– Собралась убежать? У тебя ничего не выйдет, ты не представляешь насколько ты мне нужна.
Краем глаза он увидел овальное тельце вблизи ножки стола, и тут же дотянулся ее и вернул в кучку ей подобных.
“Пока, вроде бы, неплохо. Но в любую секунду может стать хуже”.
Лицо Шенк.
“Ладно, одна не помешает. – решил Донлон и закинул в рот одну капсулу. -Надеюсь, сейчас-то ты меня преследовать не будешь?
Опять лицо Шенк.
“Черт, оно не отпустит меня. А мне ведь еще о стольком надо поразмыслить! Чертов я не даю себе же осознать случившееся, а без осознания я не смогу прекратить существование второго меня. Кажется, я и вправду в петле”.
И опять лицо Шенк, залитое кровью и полное ожогов.
Джон начал трясти коленкой. Его пятка постоянно отрывалась от пола и затем возвращалась к нему.
И опять, опять лицо Шенк, залитое кровью, полное ожогов и глубоких порезов.
“Ладно! Чего ты хочешь?” – взбесился Донлон.
Он отвел взгляд в сторону. Увидел висящий на стене портрет 35-го президента страны.
Затем шеф вспомнил слова Планка и подумал: “Ладно, Сол, только ради тебя. Не знаю скольких мук мне это принесет, но теперь я чувствую, что должен”.
Донлон взял карандаш, вырвал из блокнота девять листов: сложил их в прямоугольник: три листка в один ряд и три в другой – и начал вести грифелем по бумаге. Вдруг остановился. Портрет выпал у него из памяти.
“Чертов закон Мерфи! Где ты, Шенк, когда ты так нужна?”
Лицо вновь проявилось.
– Фу-ух… Хорошо, хорошо. – продолжив вести карандашом по листку, вздохнул с облегчением Джон.
Вот линия прошла стык страниц и перепрыгнула на соседний обрывок. Шериф осторожно остановил руку – опять забыл куда вести кривую.
На секунду в глубине его разума опять показалось то, что ему нужно.
Не обращая уже внимание на головную боль, он, обрадовавшись, прочертил еще до следующего листа, но после этого со злостью кинул карандаш в стол и развалился на стуле.
“Она появляется на слишком короткий промежуток, я не успеваю запомнить ее! Осталось четыре таблетки. И ни одна не заставит убраться этому лицу у меня из головы. Получается, выбора у меня нет”. – рассудил Джон и раскусил еще одну таблетку.
В этот же миг перед ним прояснилось все то же лицо, но на этот раз оно оставалось в его памяти чуть дольше – он провел почти прямую линию, изображающую рот, и затем немного опустил ее конец.
“Хорошо, хорошо, уже лучше. – проговаривал про себя Джон, неуверенно ведя руку все ближе к левому краю.

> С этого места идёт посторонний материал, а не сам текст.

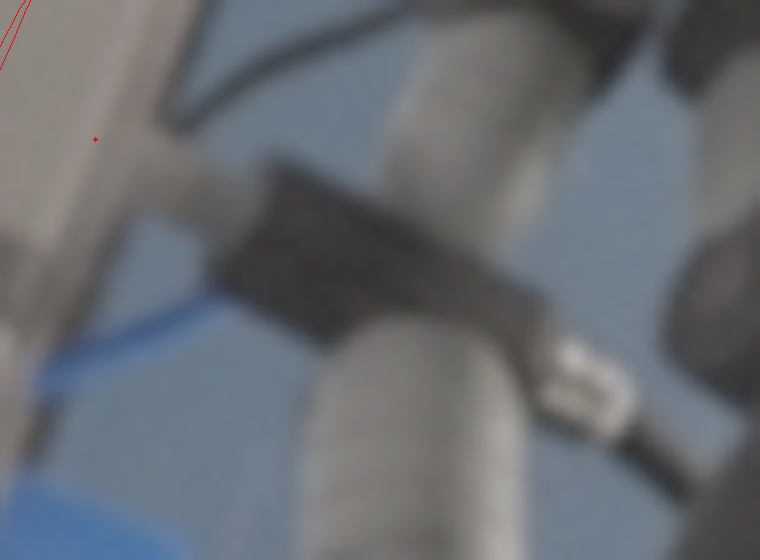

Доведя ее до конца самого левого листа, он опять ушел в забвение – как и не видел заветного лица. Через пару секунд оно снова пролетело у него перед глазами, и он быстро продолжил. Тонкая черная линия не заканчивалась, а наоборот – убегала все вперед и вперед, затем останавливалась, а затем как ни в чем не бывало продолжала свой путь. Но со временем остановки учащались, а их продолжительность увеличивалась. Джон все больше и больше злился на себя, пока, наконец, на очередной неудаче, полностью не сбился с толку.
“Опять она исчезла! Я только закончил половину, а она уже дважды заставляет меня приходить в ярость. Но я не могу сдаваться, и это вынуждает меня раз за разом пытаться обуздать мою психопатию. Однако она развивается, и с каждым разом мне все сложнее запоминать ее лицо, будто я живу жизнью двух совершенно разных людей. Это так отвратительно! Словно один Я знает секреты человека, который мне близок, а второй Я ими пользуется. Чувствую себя подонком. Но не должен сдаваться, не должен. Вспоминай!”

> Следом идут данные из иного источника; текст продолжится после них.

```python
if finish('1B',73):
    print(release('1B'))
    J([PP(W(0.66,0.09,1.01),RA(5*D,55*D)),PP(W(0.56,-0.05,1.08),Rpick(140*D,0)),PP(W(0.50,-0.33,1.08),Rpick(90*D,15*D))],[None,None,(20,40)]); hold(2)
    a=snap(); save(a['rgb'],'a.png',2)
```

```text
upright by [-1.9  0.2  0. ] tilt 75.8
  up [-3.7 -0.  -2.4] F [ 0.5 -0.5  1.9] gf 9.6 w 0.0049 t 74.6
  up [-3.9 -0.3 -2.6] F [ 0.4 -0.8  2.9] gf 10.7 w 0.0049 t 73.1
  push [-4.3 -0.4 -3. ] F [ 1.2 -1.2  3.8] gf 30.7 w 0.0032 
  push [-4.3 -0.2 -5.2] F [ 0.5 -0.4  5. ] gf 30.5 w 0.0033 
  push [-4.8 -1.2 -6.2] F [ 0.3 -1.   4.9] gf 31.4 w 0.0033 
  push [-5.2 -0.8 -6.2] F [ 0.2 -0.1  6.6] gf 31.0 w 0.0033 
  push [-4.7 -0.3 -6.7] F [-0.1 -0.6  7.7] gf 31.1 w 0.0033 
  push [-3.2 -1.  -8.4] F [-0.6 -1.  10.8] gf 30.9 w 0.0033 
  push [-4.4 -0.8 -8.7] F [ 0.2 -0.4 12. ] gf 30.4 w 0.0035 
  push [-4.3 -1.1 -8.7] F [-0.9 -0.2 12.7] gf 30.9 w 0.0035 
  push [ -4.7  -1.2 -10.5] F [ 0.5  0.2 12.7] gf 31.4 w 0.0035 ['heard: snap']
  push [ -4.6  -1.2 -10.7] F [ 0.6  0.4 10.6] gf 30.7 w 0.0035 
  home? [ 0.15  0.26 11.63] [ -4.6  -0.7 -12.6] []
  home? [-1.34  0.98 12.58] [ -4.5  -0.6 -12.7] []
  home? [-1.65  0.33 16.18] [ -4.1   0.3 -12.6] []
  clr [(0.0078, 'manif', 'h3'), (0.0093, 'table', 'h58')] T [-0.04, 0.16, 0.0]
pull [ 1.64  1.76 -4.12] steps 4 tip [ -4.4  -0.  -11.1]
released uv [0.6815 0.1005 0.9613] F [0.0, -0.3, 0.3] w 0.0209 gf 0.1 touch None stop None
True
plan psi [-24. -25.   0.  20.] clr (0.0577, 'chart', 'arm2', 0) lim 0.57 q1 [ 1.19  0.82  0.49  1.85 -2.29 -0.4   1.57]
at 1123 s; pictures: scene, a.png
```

Голову накрыло волной боли. Джон вцепился пальцами в ручки кресла и, пытаясь как можно быстрее избавиться от нее, схватил со стола оставшиеся три таблетки и быстро проглотил их.
Через пару секунд Донлон лежал на кресле без памяти.
***
– Что это? – открыл глаза он, услышав звук течения.
Посмотрел налево, в окно – увидел сияющее солнце, остальное вокруг различить было невозможно. Повернул голову правее, заметил разноцветную косулю, стоящую за голубым ручьем, не имеющим ни истока, ни впадающего ни во что.
“Что здесь, вашу мать, происходит?” – повернул он голову на бок.
Животное сделало тот же жест и уставилось на шерифа.
“Чего она глазеет на меня? Это какая-то уловка или так должно быть?”
Донлон сперва выпрямил шею, а затем положил голову на другой бок. Косуля в точности повторила его движения.